Detailed Description

Breast cancer represents the most frequently diagnosed malignancy and the second most common cause of cancer death worldwide (Sung et al., 2021). In Egypt, breast cancer is the most common malignancy in women, accounting for 38.8% of cancers in this population, with the estimated number of breast cancer cases nearly 22,700 in 2020 and forecasted to be approximately 46,000 in 2050 (Ibrahim et al., 2014).

Doxorubicin (DOX) is a cytotoxic agent that is commonly used for treatment of breast cancer. Despite its effectiveness, doxorubicin is associated with cumulative and potential cardiotoxicity (Rawat et al.,2021).

Although the precise mechanisms whereby DOX induces myocardial injury have not been fully elucidated, it is widely accepted that DOX induces cardiac injury via several mechanisms, including activation of nuclear factor- Kabba B (NF-ĸB), the induction of pro-inflammatory cytokines, the generation of free radicals, the promotion of apoptotic cell death, and the suppression of Endothelial progenitor cells (EPC) mobilization and function, which are typical changes observed in DOX-induced cardiotoxcity (Cardinale et al., 2020).

Peroxisome proliferator-activated receptor-α (PPARα) has been proposed as a key lipid metabolism modulator and regulator of inflammation. There are three isotypes of PPAR (α, β and ȣ) which have distinct but overlapping functions. Fenofibrate, an important PPAR- α agonist, is widely used in in the treatment for hypercholesterolemia and hypertriglyceridemia (Kim and Kim, 2020). Many studies demonstrated the pleiotropic effects of fenofibrate on the heart that afford direct myocardial protection in addition to the lipid-lowering effects through improvement of vascular endothelial function, reducing oxidative stress and increasing endothelial nitric oxide synthase (eNOS) activation (Walker et al., 2012; Jen et al., 2016).
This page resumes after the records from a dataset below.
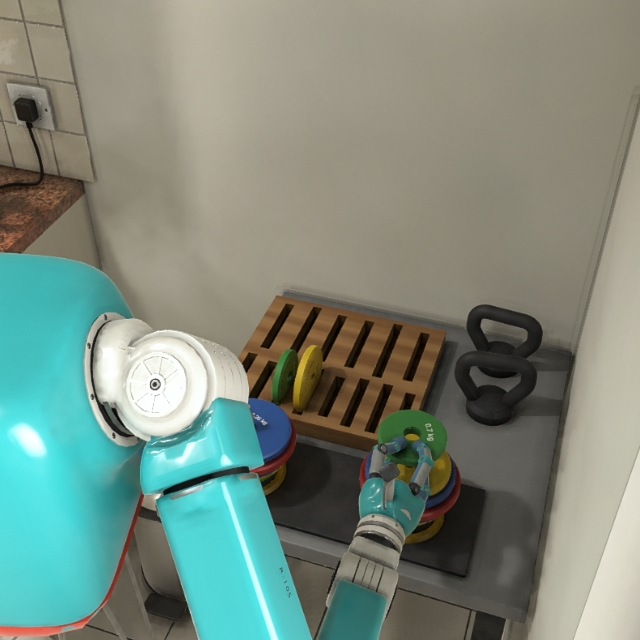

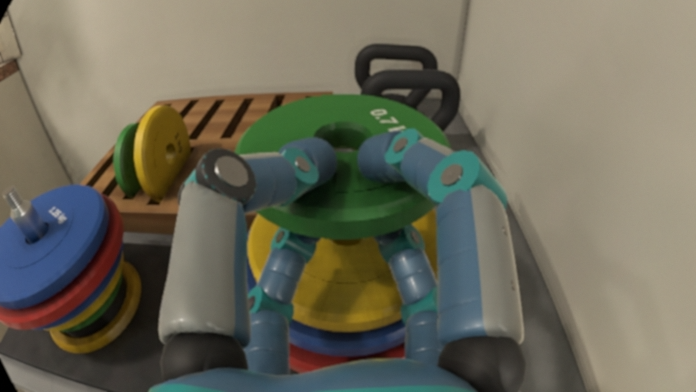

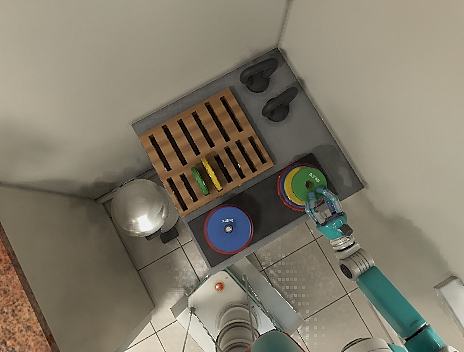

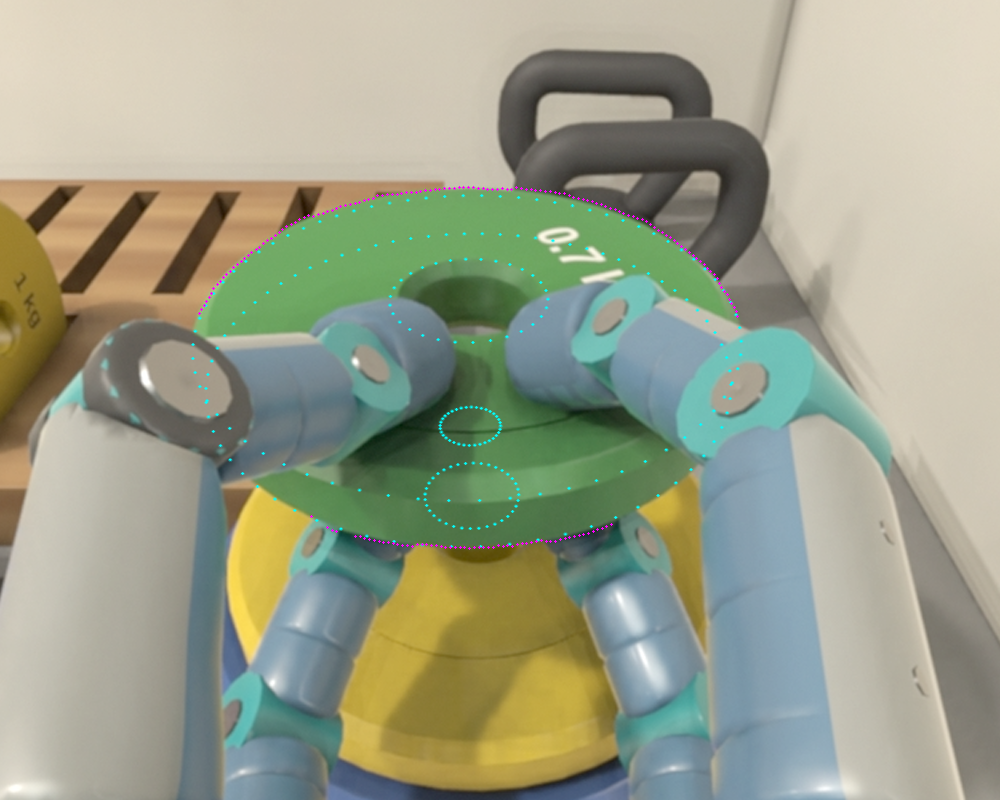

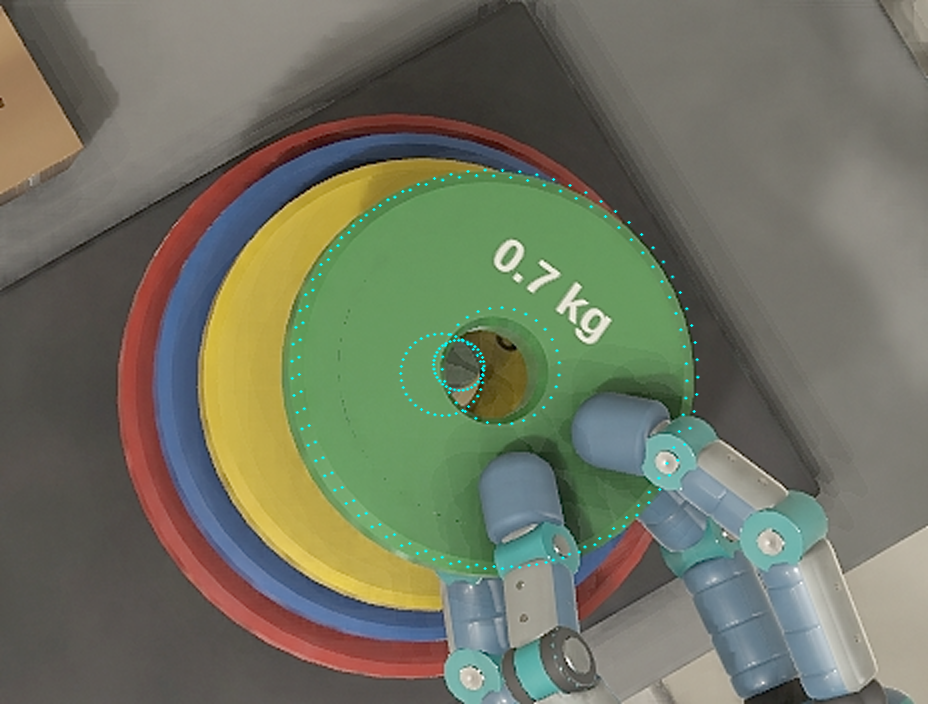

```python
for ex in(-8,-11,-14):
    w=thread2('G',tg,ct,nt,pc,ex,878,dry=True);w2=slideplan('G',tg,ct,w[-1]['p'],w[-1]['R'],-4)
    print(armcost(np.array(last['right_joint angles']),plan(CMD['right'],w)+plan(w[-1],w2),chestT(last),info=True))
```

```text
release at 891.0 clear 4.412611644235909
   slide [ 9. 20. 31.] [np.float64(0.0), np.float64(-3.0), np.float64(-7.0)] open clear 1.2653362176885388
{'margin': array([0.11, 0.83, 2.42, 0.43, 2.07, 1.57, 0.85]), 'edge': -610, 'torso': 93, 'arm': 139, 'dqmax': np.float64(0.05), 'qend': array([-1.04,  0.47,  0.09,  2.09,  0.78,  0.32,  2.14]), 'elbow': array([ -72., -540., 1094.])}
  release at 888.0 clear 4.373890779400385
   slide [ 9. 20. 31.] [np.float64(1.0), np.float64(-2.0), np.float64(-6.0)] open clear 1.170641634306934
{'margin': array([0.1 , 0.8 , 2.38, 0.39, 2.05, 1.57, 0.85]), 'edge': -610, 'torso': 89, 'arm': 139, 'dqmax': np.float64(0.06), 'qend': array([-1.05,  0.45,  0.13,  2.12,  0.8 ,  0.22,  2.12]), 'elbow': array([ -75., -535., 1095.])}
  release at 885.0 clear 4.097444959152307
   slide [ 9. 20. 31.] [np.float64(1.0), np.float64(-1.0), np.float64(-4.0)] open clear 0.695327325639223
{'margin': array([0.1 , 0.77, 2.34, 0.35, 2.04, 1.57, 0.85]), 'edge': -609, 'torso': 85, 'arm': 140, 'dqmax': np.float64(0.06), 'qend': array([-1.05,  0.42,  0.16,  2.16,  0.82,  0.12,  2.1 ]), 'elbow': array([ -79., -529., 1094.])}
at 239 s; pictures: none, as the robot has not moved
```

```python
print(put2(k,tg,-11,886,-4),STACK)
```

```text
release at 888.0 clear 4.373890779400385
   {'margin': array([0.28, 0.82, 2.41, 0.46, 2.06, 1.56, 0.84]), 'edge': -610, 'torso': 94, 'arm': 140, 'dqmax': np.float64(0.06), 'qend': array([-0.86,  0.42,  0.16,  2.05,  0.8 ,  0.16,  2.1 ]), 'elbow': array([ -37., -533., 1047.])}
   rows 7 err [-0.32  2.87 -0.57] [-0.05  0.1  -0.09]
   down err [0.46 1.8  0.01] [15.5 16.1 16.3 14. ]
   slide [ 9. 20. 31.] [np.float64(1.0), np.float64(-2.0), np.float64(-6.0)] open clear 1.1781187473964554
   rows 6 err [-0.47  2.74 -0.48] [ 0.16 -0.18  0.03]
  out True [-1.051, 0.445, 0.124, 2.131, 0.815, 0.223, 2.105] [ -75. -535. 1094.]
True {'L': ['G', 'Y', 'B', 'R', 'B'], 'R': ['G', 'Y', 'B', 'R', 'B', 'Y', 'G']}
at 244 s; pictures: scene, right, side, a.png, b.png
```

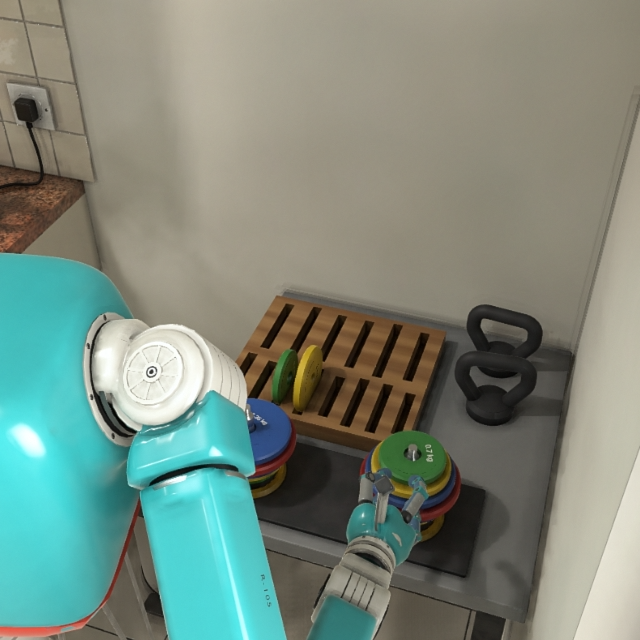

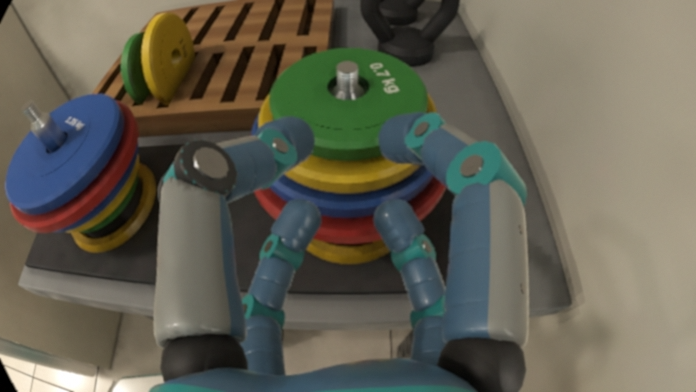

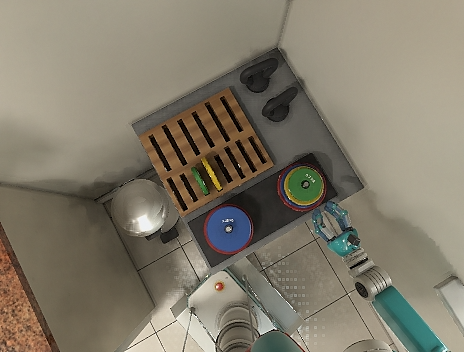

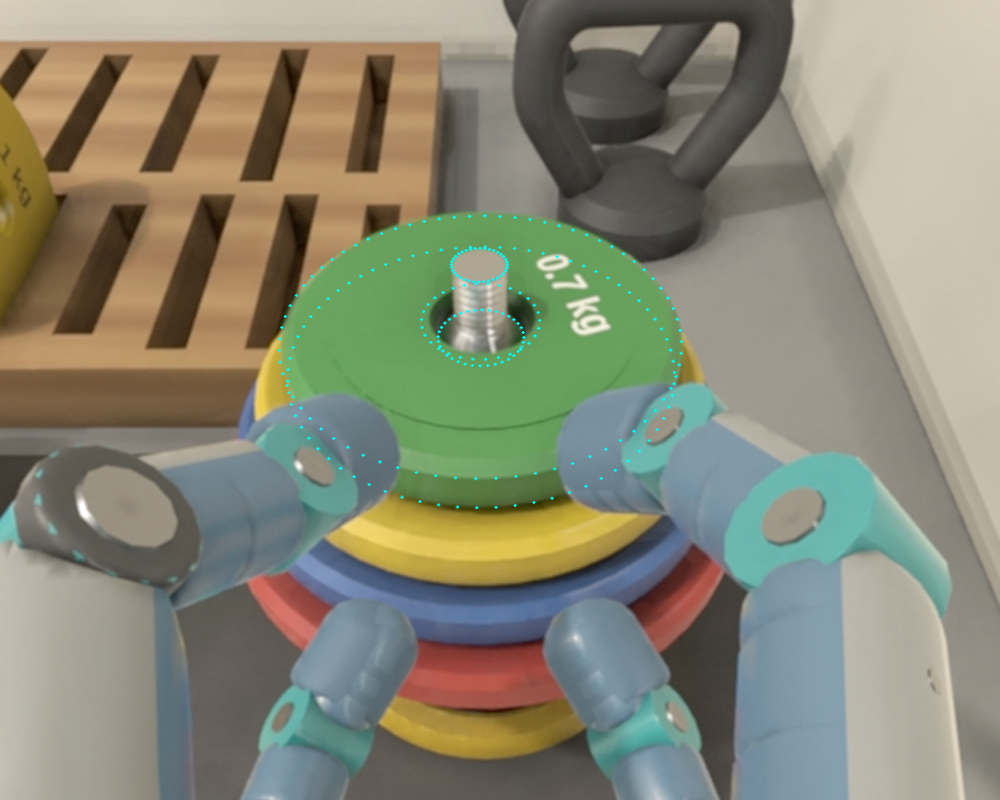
In addition recent animal study showed that fenofibrate decreased the transactivation of Nuclear factor kappa-light-chain-enhancer of activated B cells (NF-κB), activated endothelial nitric oxide synthase (eNOS) and increased nitric oxide (NO) bioavailability, which in turn suppressed MMP-2 (matrix 4 metalloproteinase-2) and MMP-9 (matrix metalloproteinase-9), a well-recognized mediator of adverse ventricular fibrosis and subsequent remodeling, which established the role of fenofibrate against DOX-induced cardiotoxicity in mice (Huang et al., 2021). In addition, it is known that DOX- increases circulating N-terminal pro-B-type natriuretic peptide (NT- pro-BNP) and B-type natriuretic peptide (BNP) that were attenuated by fenofibrate (Huang et al., 2021)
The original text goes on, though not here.